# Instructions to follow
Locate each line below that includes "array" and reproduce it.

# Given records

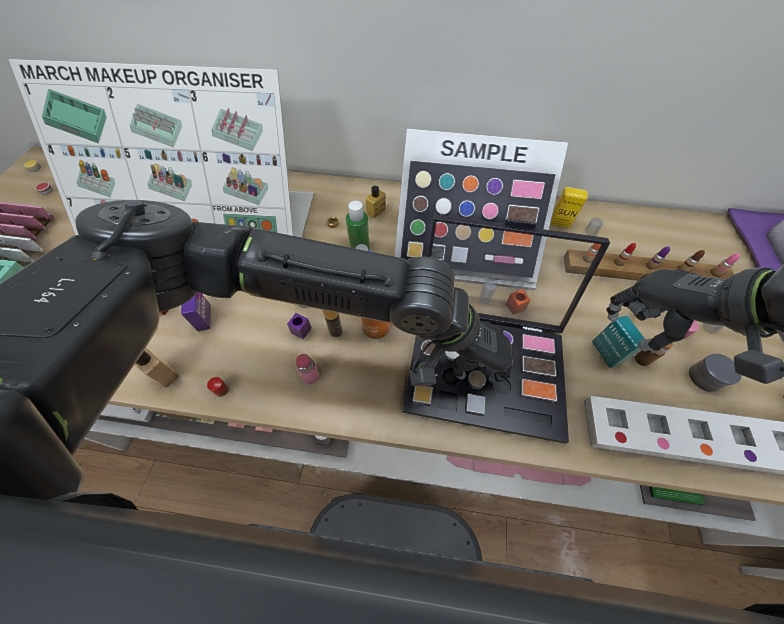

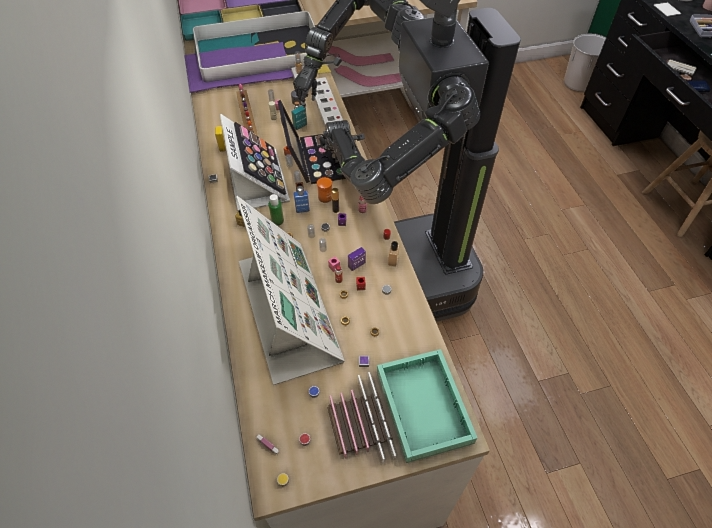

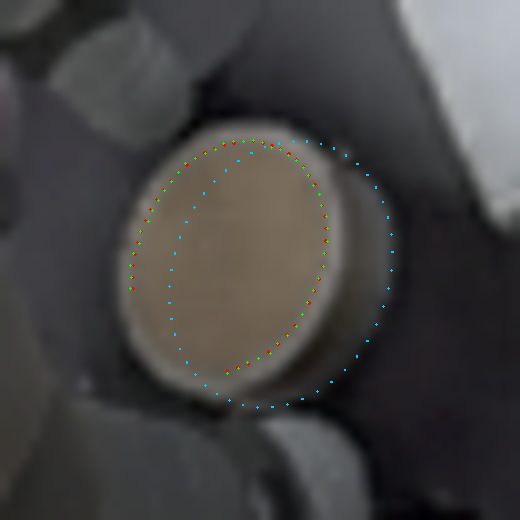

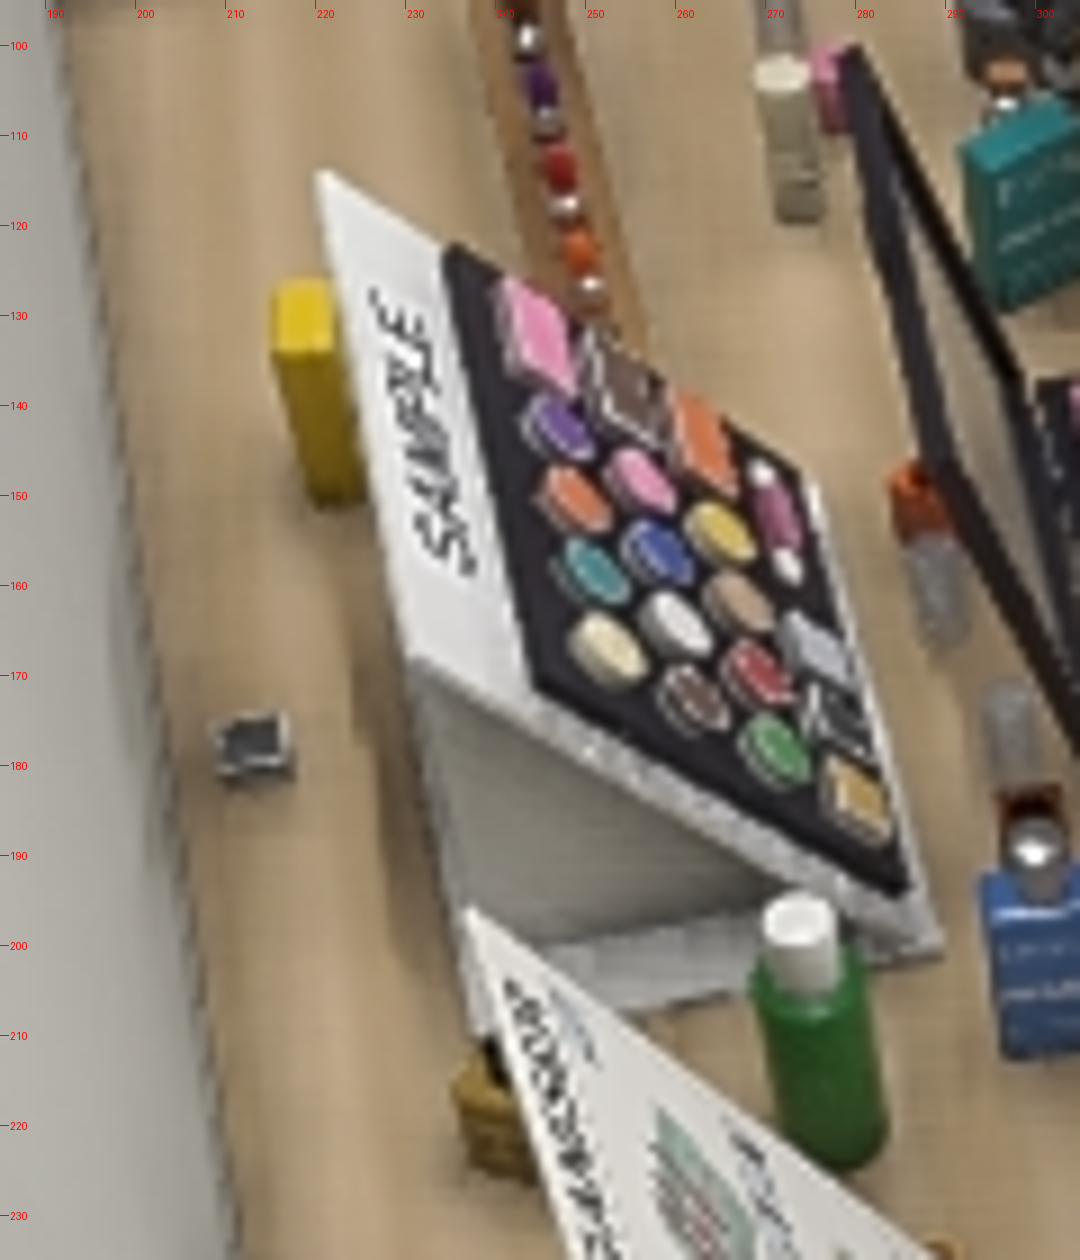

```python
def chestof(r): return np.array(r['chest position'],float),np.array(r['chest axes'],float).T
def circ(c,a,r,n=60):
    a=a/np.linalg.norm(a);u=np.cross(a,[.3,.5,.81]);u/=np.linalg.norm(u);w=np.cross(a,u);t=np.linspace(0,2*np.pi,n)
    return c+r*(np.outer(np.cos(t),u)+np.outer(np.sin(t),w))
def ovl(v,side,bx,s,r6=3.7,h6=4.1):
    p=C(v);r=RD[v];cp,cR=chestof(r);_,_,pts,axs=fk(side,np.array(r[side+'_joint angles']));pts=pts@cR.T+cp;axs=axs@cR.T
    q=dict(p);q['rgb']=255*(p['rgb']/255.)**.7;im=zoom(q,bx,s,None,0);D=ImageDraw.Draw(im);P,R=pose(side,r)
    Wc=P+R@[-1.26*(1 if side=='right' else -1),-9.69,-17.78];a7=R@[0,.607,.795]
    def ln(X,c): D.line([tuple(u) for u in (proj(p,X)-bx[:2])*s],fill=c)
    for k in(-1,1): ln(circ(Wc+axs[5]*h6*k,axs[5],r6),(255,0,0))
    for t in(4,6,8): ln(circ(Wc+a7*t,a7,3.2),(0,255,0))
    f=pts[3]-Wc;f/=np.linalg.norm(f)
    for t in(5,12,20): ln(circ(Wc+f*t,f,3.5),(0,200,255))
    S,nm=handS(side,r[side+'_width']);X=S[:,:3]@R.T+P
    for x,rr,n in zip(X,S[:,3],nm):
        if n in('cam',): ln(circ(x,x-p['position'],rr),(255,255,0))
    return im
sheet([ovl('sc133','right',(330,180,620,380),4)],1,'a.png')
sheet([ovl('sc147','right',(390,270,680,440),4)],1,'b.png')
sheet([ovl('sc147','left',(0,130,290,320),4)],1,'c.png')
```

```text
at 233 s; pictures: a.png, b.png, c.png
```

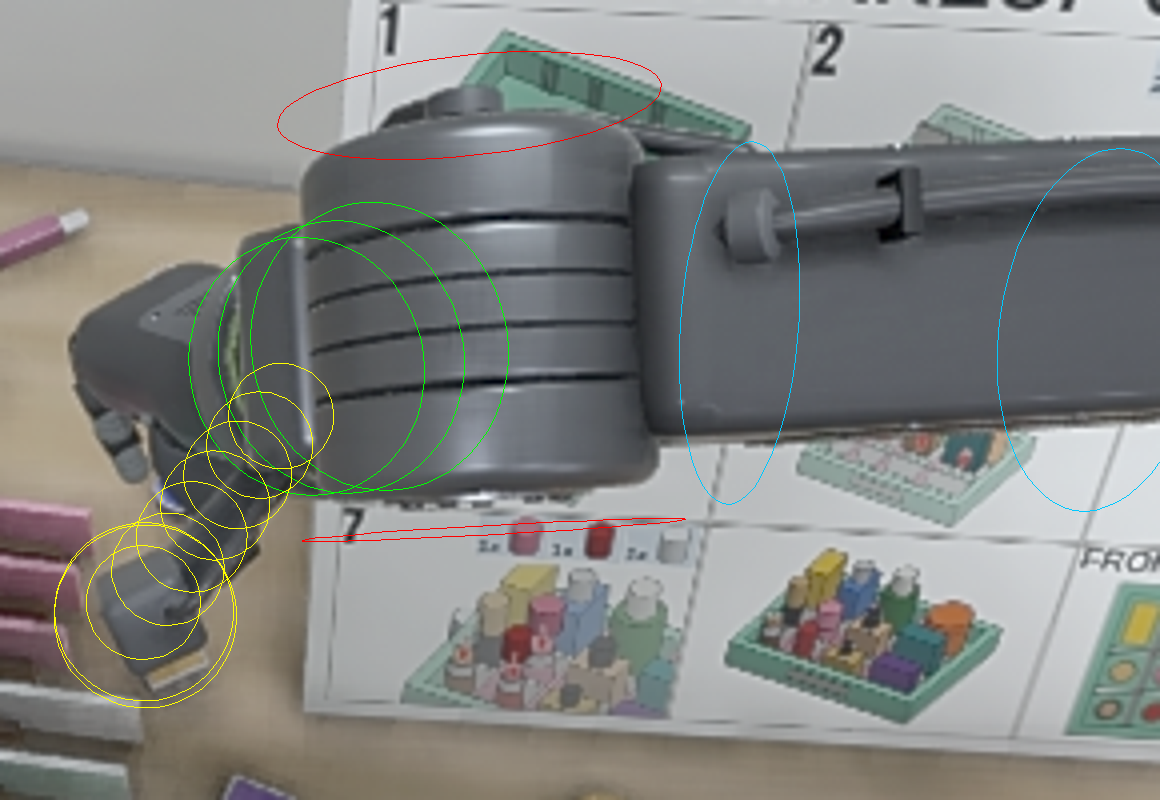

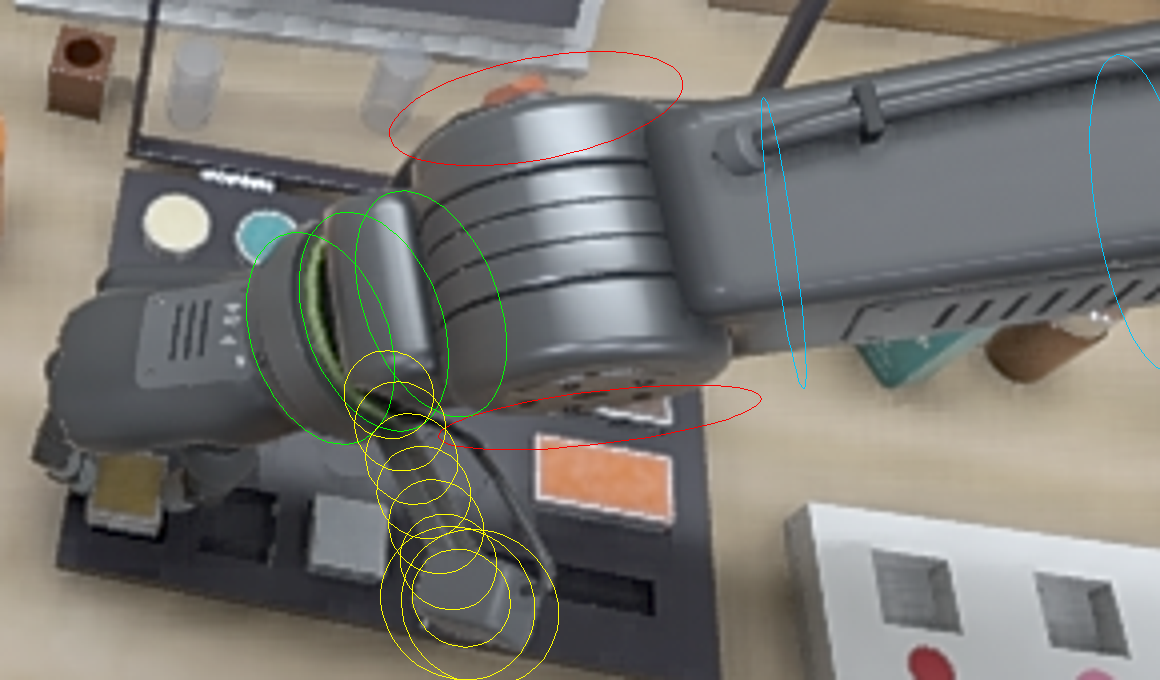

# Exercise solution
def chestof(r): return np.array(r['chest position'],float),np.array(r['chest axes'],float).T
    p=C(v);r=RD[v];cp,cR=chestof(r);_,_,pts,axs=fk(side,np.array(r[side+'_joint angles']));pts=pts@cR.T+cp;axs=axs@cR.T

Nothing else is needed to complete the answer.